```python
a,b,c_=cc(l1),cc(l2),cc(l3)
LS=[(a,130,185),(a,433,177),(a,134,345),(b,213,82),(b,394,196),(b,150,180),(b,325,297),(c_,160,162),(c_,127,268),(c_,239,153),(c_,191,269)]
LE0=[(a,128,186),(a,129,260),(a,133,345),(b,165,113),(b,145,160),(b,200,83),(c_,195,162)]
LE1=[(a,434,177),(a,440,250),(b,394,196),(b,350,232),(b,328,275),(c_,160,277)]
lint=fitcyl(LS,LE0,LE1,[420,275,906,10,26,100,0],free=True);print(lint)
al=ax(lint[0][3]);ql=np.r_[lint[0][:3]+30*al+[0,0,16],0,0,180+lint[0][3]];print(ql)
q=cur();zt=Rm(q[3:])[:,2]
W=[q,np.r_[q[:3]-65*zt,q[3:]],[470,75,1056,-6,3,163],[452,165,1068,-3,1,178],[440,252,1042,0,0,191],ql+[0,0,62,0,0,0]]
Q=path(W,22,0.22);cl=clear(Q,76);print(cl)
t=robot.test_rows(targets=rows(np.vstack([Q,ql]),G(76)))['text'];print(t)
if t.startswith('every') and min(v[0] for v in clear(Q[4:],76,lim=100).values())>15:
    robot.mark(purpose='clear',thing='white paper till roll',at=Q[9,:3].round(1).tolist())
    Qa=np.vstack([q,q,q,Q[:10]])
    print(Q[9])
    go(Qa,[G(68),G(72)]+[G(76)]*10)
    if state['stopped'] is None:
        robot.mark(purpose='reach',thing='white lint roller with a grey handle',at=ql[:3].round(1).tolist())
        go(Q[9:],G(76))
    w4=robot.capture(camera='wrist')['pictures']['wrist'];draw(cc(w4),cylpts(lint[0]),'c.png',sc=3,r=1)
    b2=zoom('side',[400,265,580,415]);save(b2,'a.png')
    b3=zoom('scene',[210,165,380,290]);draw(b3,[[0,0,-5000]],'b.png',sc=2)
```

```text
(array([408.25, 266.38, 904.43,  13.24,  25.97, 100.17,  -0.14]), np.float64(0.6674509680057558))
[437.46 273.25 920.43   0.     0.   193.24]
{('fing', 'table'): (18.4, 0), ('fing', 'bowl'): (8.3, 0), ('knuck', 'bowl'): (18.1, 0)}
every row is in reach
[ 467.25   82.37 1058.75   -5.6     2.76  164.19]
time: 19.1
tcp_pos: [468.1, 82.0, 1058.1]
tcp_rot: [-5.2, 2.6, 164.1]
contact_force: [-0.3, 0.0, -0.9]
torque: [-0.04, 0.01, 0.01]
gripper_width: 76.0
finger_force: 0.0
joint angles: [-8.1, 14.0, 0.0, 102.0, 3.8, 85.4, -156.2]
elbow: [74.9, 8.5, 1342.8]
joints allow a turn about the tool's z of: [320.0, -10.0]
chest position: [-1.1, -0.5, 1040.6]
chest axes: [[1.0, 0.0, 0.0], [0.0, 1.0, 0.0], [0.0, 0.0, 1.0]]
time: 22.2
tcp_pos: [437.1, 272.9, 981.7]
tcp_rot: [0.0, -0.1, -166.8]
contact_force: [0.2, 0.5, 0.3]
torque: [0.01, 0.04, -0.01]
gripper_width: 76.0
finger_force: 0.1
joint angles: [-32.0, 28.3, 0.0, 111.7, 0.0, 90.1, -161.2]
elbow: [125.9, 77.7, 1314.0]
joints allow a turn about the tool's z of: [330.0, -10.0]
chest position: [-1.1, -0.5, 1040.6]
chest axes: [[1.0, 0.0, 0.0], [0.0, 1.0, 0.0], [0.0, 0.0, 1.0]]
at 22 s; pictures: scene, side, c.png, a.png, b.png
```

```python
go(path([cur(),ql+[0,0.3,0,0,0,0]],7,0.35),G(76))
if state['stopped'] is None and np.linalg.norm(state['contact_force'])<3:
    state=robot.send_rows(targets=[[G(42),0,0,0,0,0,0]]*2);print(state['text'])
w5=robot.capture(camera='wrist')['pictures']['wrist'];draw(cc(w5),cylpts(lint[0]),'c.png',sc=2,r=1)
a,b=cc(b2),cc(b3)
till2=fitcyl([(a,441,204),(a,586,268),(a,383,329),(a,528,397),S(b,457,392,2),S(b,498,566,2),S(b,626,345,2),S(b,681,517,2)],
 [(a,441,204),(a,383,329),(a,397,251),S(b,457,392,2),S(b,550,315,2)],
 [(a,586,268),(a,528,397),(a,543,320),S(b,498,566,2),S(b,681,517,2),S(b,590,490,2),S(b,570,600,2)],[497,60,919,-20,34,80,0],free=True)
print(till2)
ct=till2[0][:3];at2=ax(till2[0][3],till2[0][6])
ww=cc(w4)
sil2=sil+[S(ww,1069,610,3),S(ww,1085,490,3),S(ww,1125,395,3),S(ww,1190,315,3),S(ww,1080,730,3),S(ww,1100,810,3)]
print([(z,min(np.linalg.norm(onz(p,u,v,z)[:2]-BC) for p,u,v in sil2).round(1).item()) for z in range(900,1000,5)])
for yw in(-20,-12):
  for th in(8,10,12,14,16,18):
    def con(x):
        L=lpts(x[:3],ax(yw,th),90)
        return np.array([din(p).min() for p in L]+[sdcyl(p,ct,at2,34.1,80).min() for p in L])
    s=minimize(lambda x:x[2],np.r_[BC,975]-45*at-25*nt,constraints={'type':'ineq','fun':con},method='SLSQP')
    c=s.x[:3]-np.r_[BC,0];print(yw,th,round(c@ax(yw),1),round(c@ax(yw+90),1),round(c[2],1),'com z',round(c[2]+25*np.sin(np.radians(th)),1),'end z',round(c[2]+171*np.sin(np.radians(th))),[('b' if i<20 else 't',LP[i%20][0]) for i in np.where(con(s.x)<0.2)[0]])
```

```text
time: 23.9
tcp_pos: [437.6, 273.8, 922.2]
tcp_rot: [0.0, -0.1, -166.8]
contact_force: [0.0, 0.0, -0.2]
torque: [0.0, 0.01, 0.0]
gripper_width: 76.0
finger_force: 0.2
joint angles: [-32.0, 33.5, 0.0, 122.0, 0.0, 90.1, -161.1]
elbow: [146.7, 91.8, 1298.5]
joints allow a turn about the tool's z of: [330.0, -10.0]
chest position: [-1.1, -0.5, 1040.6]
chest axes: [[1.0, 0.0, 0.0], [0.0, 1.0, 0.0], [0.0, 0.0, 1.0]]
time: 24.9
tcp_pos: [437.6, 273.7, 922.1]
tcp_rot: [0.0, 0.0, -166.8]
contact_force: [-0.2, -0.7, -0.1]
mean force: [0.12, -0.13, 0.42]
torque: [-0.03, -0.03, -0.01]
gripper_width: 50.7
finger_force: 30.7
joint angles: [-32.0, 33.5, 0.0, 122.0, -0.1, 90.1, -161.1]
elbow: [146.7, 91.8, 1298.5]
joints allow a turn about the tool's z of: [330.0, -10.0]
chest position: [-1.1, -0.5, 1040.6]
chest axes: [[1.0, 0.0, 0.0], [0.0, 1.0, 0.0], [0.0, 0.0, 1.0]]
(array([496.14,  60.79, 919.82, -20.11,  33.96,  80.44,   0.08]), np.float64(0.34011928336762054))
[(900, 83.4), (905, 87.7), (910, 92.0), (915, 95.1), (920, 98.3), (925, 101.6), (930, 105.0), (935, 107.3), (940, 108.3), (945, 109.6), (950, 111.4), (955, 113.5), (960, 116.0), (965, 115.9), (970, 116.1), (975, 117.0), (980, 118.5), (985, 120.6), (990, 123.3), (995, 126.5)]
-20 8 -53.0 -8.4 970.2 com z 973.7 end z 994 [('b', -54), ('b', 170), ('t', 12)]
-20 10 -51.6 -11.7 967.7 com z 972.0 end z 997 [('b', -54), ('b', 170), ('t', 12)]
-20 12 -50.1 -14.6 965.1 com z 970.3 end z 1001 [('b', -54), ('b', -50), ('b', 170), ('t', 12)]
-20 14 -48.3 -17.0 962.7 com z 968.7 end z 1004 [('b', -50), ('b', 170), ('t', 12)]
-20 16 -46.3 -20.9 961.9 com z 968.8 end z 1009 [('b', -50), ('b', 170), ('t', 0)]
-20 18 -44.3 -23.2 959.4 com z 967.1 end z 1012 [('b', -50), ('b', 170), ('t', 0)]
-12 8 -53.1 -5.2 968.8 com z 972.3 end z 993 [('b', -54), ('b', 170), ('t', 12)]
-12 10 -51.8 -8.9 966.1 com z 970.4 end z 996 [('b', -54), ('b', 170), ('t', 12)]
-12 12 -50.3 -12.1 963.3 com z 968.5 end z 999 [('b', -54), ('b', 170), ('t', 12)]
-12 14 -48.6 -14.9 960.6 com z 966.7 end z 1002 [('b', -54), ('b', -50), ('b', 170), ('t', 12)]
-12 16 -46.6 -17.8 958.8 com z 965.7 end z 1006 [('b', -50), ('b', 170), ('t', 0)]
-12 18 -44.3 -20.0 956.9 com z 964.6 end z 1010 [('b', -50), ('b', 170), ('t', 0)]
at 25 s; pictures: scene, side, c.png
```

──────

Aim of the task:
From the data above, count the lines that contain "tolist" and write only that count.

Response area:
2